Japan. Our word "Japan," and the Japanese Nihon or Nippon, are alike corruptions of Jih-pên, the Chinese pronunciation of the characters 日本 literally "sun-origin," that is, "the place the sun comes from,"—a name given to Japan by the Chinese on account of the position of the archipelago to the east of their own country. Marco Polo's Zipangu and the poets' Cipango are from the same Chinese compound, with the addition of the word kuo (Jap. koku), 國 which means "country."

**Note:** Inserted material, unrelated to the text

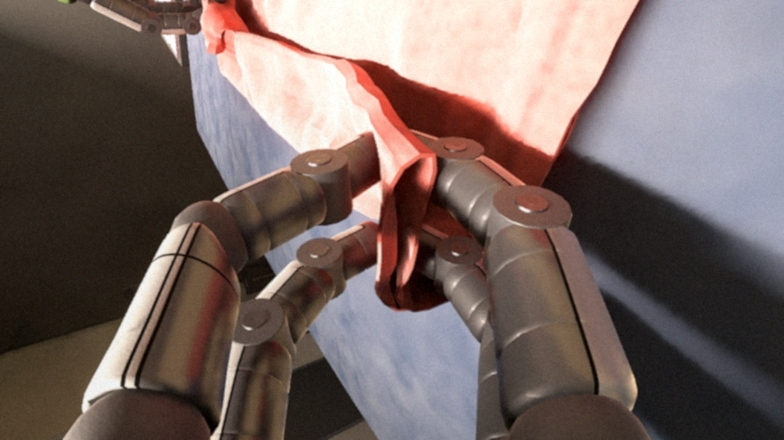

The name Nihon ("Japan") seems to have been first officially employed by the Japanese government in A.D. 670. Before that time, the usual native designation of the country was Yamato, properly the name of one of the central provinces. Yamato and Ō-mi-kuni, that is, "the Great August Country," are the names still preferred in poetry and belles-lettres. Japan has other ancient names, some of which are of learned length and thundering sound, for instance, Toyo-ashi-wara-no-chi-aki-no-naga-i-ho-aki-no-mizu-ho-no-kuni, that is, "the-Luxuriant-Reed-Plains-the-Land-of-Fresh-Rice-Ears-of-a-Thousand-Autumns-of-Long-Five-Hundred-Autumns." But we shall not detain the reader with an enumeration of them. Any further curiosity on this head may be satisfied by consulting the pages of the "Kojiki" (see "Asiatic Transactions," Vol. X., Supplement).